Tuesday, May 29th, 2018

[Mark Safranski / “zen“]

Friend of ZP, Nathan K. Finney who with Tyrell O. Mayfield are among the co-founders of the excellent The Strategy Bridge blog, have edited an important compilation entitled Redefining the Modern Military: The Intersection of Profession and Ethics (due out October 2018). From Finney and Mayfield:

Major Nathan Finney (USA) and Lt Col Tyrell Mayfield are founding members of The Strategy Bridge, an online professional journal for national security, strategy, and military affairs. The Strategy Bridge is in its fourth year of publication and has since incorporated as a 501c3 Non-Profit. Multiple The Strategy Bridge articles have appeared in PME curriculum.

In 2015 The Strategy Bridge ran a series on Profession and Ethics.
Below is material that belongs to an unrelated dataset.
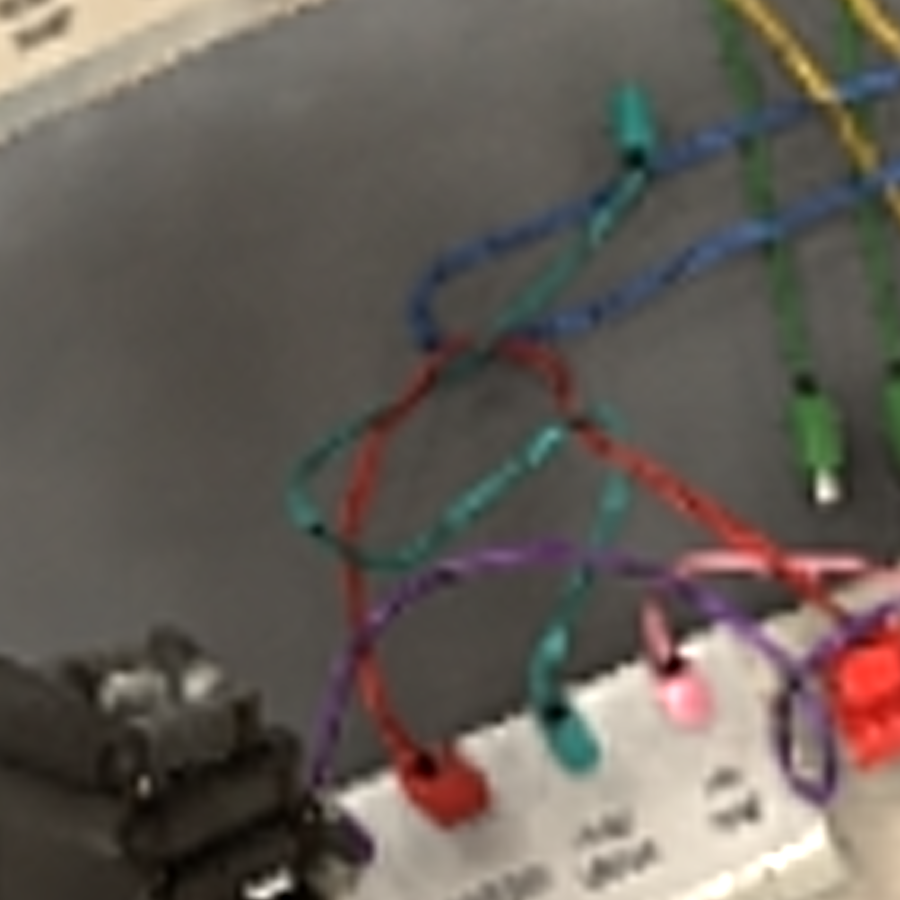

Nate and Ty took 12 of the articles and worked with the contributors to expand them to chapters, and then edited the work into a book. The book, entitled Redefining the Modern Military: The Intersection of Profession and Ethics, will be published by US Naval Institute Press with a release date of 15 October 2018.
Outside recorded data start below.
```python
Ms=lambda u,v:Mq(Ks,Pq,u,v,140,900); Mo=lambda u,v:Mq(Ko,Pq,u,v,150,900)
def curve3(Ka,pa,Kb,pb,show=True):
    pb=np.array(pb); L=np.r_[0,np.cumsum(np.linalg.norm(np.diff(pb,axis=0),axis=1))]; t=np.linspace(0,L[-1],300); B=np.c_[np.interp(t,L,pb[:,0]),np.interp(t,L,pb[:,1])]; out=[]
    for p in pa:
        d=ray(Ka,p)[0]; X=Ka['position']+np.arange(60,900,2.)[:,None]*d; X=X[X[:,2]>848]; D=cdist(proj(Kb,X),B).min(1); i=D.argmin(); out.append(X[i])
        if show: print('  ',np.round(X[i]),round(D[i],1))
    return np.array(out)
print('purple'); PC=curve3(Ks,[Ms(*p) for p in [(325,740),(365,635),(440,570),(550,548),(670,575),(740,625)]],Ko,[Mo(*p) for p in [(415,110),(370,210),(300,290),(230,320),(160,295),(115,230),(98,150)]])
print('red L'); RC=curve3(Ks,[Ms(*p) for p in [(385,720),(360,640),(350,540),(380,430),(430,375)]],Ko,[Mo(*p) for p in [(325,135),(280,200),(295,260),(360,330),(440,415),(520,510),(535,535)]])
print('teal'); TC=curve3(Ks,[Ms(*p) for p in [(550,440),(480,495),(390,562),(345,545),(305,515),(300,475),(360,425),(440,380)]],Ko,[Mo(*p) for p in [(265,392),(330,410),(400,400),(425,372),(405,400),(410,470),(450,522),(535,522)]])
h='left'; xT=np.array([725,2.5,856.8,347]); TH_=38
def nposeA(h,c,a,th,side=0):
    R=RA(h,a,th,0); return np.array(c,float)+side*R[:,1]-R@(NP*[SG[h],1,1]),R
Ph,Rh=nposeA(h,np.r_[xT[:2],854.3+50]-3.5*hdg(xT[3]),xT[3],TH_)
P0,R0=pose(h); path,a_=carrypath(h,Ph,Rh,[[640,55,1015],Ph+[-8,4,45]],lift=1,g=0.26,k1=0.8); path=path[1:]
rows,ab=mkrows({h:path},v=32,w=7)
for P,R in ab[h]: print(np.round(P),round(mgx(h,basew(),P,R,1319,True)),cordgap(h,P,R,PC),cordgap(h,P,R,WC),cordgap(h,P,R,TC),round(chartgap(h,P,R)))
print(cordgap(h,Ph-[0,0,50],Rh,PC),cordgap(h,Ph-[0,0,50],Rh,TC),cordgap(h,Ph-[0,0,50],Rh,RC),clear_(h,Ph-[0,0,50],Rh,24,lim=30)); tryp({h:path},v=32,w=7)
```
Gen (Ret) Martin Dempsey wrote the forward for the book, and it has been endorsed by Gen McChrystal, Admiral Stavridis, RADM Peg Klein, USN (Ret) former Senior Advisor to the Secretary of Defense for Military Professionalism, LTG Robert Caslen, USMA Superintendent, MAJGEN Mick Ryan, Commander of the Australian Defence College, and others.


This edited collection will expand upon and refine the ideas on the role of ethics and the profession in the 21st Century. The authors delve into whether Samuel Huntington and Morris Janowitz still ring true in the 21st century; whether training and continuing education play a role in defining a profession; and if there is a universal code of ethics required for the military as a profession.

Redefining the Modern Military is unique in how it treats the subject of ethics and the military profession, as well as the types of writers it brings on board to address this topic. The book puts a significant emphasis on individual agency for military professionalism as opposed to broad organizational or cultural change. Such a review of these topics is necessary because the process of serious, intellectual self-reflection is a requirement–especially in a profession that involves life and death of people and nations.

Pre-Order now here.

A Modest Proposal

Wednesday, May 23rd, 2018

by J. Scott Shipman

Our Navy has not experienced war against a peer competitor since 1945. War at sea differs significantly from what our Marine Corps and Army brothers have learned over the last 17 years. Naval warfare is attrition warfare, for at sea there is no place to hide. To quote the late strategist Herbert Rosinski: “At sea there is no halfway house between victory and defeat, because there is no difference between what is needed for defense and what for attack. One side only can gain security at the cost of the other—or neither.”

The United States Navy doesn’t have enough submarines (or surface ships, for that matter). Our highly capable fleet of SSNs is the best in the world, but we’re retiring the old LOS ANGELES Class boats faster than we’re replacing them with the VIRGINIA Class. These new submarines are expensive (~$2.5B USD) and the high costs are translating into fewer platforms with the number of attack boats shrinking from 50 today to as low as 42 by 2030—with only about 25 projected to operate in the Pacific—while China is building both SSKs and SSNs at a pretty aggressive rate with up to 70 attack boats on the horizon.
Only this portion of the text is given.